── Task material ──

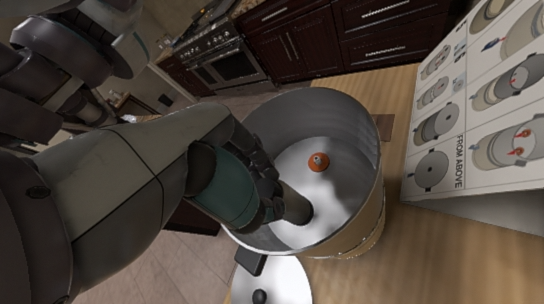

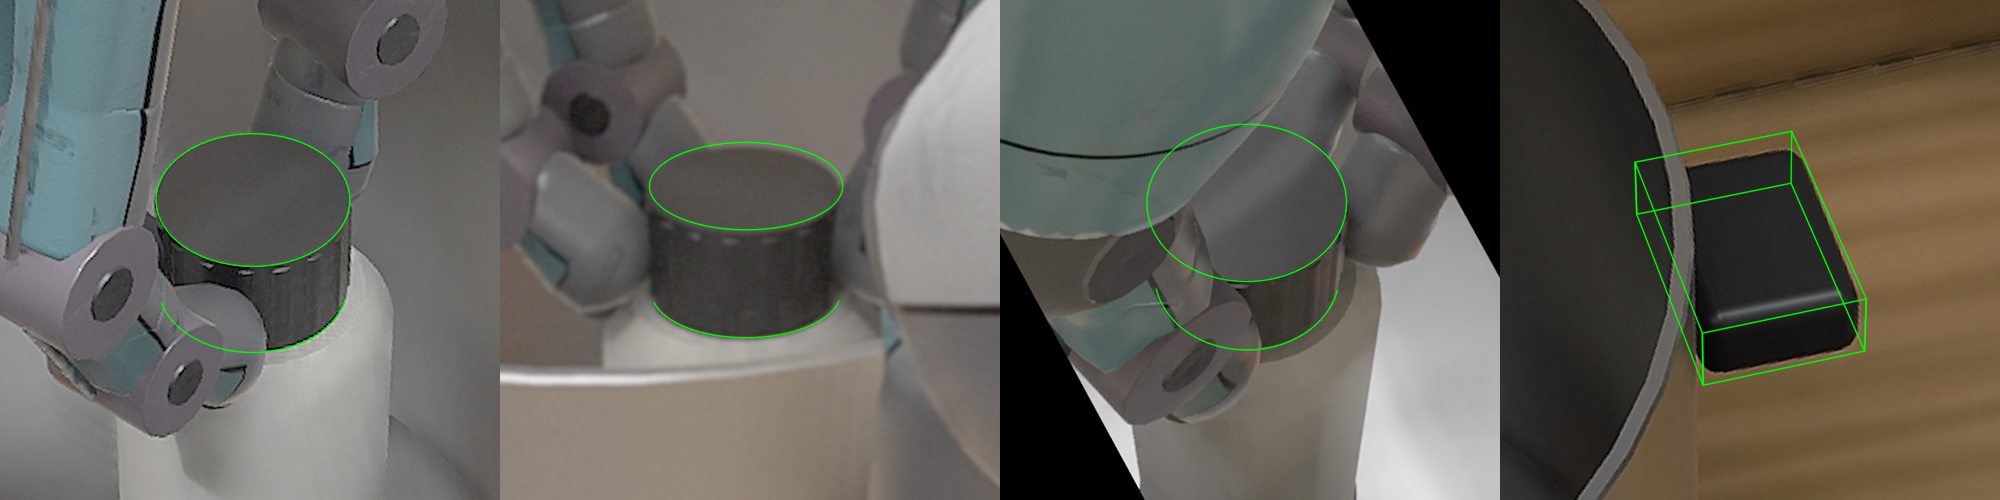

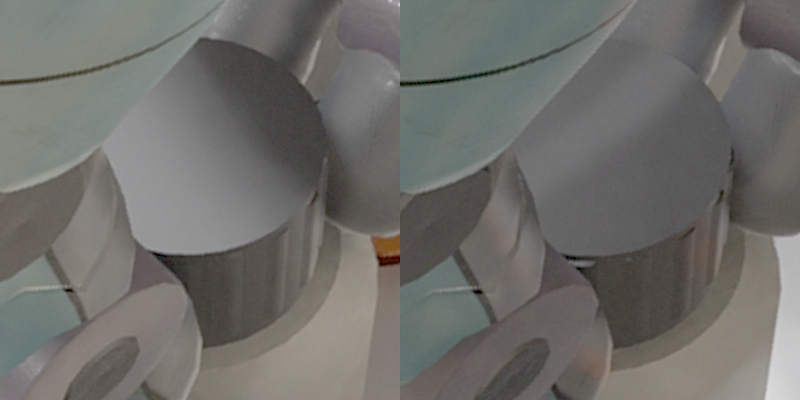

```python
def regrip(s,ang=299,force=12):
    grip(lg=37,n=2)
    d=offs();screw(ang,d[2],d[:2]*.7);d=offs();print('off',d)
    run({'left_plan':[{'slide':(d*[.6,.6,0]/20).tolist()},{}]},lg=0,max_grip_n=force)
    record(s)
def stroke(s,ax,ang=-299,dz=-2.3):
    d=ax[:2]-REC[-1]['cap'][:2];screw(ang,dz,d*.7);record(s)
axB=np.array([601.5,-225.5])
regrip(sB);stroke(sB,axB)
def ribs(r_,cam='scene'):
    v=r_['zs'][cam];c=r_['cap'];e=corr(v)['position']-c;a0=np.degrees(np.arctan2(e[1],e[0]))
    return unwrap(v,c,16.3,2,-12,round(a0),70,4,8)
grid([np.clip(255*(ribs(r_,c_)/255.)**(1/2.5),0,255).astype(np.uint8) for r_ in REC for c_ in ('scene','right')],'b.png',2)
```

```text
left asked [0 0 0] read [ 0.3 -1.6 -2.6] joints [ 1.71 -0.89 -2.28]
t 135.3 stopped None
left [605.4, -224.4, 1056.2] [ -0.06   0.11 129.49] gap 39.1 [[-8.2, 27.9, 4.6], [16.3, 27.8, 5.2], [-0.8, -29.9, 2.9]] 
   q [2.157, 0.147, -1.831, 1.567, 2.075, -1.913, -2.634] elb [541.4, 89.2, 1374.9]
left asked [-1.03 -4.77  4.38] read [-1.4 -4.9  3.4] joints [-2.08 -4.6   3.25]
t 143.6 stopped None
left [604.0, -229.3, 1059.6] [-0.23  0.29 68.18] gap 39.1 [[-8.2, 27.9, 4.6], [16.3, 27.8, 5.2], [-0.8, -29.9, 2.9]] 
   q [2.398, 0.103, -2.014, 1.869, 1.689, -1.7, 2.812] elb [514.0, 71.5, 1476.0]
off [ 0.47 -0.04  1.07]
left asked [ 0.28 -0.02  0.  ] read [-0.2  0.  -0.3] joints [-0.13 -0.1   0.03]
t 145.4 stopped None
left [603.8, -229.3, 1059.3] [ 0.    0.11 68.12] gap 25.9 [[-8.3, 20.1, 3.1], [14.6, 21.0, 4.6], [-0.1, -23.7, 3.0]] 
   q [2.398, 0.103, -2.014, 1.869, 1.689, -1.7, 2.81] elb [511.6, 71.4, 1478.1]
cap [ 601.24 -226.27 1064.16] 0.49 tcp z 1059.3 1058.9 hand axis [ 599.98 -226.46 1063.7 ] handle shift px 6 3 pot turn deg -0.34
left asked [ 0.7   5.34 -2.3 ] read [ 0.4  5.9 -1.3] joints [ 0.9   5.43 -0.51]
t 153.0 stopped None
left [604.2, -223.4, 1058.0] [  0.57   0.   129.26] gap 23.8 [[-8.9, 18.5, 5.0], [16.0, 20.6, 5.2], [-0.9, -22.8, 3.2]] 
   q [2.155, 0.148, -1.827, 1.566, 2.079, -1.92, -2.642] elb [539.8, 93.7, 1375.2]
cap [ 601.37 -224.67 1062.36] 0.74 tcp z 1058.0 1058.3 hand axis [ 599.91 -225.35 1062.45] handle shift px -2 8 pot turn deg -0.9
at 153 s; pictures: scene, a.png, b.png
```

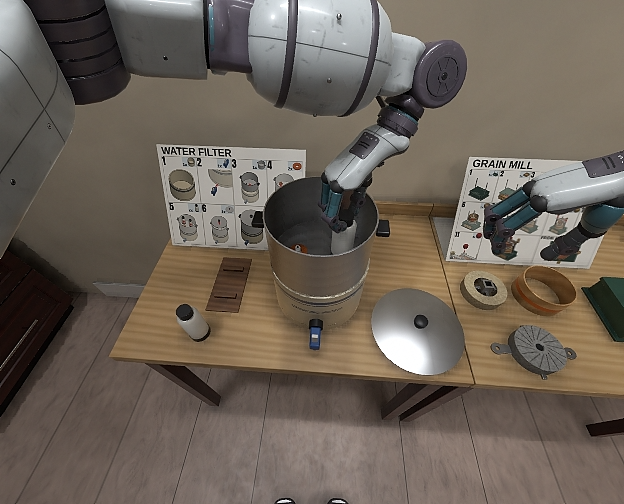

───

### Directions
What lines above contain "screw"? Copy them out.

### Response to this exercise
    d=offs();screw(ang,d[2],d[:2]*.7);d=offs();print('off',d)
    d=ax[:2]-REC[-1]['cap'][:2];screw(ang,dz,d*.7);record(s)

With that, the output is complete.